Babylonian mythological character

Shamhat (also called Shamkat in the old Babylonian version of Gilgamesh) is a character who appears in Tablets I and II of the Epic of Gilgamesh and is mentioned in Tablet VII. She is often characterized as a sacred prostitute, though this identification has been contested, and she plays a significant role in bringing the wild man Enkidu into contact with civilization.

== In the epic ==
Shamhat plays the integral role in Tablet I, of taming the wild man Enkidu, who was created by the gods as the rival to the mighty Gilgamesh. Shamhat was a sacred temple prostitute or harimtu. She is asked by the Hunter to use her attractiveness to tempt Enkidu from the wild, and his 'wildness', civilizing him through continued sacred love-making. Brought to a water source where Enkidu had been spotted, she exposes herself to Enkidu. He enjoys Shamhat for "six days and seven nights" (a fragment found in 2015 and read in 2018 appears to indicate that they had two weeks of sexual intercourse, with a break spent in discussion about Enkidu's future life in Uruk).

Unfortunately for Enkidu, after this long sexual workshop in civility, his former companions—other wild animals—turned away from him in fright at the watering hole where they congregated. Shamhat persuades him to follow her and join the civilized world in the city of Uruk, where Gilgamesh is king, rejecting his former life in the wild of the hills. Henceforth, Gilgamesh and Enkidu become the best of friends and undergo many adventures (starting with the Cedar Forest and the encounter with Humbaba).

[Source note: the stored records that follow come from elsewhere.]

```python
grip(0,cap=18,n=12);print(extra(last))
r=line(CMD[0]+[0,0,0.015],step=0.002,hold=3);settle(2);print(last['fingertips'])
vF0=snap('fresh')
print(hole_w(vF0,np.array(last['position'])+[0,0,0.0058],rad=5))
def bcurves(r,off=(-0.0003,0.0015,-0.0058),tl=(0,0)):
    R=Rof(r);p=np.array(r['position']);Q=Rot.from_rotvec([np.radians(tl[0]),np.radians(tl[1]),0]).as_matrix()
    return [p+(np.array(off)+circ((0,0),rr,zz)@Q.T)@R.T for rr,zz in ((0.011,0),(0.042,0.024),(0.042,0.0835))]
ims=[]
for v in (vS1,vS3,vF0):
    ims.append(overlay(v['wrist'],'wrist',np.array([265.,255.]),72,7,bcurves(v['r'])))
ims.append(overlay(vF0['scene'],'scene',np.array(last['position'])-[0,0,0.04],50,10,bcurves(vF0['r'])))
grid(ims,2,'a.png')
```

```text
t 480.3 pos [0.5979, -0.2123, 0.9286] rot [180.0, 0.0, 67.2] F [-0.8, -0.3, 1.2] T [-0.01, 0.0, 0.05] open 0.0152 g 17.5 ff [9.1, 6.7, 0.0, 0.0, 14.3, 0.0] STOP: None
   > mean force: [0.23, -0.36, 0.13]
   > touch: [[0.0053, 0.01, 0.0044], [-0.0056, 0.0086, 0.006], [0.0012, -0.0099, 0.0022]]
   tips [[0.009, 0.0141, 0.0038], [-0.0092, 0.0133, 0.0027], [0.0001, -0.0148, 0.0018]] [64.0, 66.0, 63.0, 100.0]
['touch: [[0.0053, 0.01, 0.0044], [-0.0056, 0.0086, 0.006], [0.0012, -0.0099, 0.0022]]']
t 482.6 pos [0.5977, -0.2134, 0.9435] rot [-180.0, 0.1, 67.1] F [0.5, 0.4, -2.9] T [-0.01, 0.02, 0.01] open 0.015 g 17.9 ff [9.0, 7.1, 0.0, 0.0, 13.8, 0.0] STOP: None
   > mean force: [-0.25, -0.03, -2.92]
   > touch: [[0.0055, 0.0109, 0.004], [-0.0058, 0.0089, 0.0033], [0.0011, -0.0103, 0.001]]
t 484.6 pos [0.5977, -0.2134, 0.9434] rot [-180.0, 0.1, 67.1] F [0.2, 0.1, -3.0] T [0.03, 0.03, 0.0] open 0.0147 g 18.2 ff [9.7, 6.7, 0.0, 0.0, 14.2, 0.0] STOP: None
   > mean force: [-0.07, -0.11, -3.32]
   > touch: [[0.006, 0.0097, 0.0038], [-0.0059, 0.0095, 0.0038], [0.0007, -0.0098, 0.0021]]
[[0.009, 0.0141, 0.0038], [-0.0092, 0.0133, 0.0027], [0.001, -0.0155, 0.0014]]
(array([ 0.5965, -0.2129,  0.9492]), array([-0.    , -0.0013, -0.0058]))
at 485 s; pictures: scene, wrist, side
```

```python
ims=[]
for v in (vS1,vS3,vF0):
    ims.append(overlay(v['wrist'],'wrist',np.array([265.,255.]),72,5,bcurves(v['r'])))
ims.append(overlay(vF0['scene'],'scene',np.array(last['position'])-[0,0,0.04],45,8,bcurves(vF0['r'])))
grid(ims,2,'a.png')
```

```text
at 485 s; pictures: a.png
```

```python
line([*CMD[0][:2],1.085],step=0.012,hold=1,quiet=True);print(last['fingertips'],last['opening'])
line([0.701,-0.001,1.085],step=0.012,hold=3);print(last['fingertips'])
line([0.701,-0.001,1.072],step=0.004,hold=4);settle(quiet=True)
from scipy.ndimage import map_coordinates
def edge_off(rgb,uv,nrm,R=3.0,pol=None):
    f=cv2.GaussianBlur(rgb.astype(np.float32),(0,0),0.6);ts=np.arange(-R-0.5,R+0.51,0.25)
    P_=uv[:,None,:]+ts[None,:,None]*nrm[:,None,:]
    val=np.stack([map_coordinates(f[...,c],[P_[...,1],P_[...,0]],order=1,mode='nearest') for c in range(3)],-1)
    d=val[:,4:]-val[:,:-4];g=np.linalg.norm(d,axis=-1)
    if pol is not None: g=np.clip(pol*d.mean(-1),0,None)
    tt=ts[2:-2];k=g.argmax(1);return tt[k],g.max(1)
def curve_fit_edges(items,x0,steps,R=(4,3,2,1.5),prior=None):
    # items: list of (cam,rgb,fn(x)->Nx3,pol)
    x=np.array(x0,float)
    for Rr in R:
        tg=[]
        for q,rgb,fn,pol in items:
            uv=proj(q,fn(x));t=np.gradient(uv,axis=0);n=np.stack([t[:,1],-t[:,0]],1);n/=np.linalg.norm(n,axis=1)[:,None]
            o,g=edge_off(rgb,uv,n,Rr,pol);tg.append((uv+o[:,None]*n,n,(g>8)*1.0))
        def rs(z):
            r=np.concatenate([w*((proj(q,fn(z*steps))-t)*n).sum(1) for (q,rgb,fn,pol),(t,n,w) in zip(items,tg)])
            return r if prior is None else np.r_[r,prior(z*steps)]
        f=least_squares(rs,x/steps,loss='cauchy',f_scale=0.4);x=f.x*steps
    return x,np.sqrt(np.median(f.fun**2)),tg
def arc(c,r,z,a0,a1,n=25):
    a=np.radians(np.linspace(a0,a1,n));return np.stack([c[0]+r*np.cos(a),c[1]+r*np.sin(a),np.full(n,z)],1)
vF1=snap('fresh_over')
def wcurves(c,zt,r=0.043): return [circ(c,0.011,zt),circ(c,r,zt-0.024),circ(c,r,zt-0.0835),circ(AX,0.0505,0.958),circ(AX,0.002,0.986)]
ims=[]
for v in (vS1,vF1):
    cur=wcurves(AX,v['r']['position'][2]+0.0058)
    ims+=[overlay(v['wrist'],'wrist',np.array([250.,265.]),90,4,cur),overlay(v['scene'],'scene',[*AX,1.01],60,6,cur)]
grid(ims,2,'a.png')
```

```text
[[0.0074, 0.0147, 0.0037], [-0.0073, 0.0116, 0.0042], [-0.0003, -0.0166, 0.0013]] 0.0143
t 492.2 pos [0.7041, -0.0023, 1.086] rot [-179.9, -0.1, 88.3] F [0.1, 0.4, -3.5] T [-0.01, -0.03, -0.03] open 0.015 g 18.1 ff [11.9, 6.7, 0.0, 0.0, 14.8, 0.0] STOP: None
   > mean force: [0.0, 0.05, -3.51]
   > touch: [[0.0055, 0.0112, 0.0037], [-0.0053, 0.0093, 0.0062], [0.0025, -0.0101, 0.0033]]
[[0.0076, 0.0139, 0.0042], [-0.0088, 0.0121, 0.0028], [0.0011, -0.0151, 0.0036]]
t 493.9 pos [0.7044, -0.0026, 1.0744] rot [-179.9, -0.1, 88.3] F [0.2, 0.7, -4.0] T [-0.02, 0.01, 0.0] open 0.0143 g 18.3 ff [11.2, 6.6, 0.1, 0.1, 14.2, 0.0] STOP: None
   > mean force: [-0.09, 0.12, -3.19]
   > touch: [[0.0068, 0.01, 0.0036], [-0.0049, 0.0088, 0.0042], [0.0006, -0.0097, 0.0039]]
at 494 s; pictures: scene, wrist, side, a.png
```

When Enkidu is dying, he expresses his anger at Shamhat for making him civilized, blaming her for bringing him to the new world of experiences that has led to his death. He curses her to become an outcast. The god Shamash reminds Enkidu that Shamhat fed and clothed him before introducing him to Gilgamesh. Enkidu relents and blesses her, saying that all men will desire her and offer her gifts of jewels.

== Etymology ==
Shamhat's name means literally "the luscious one".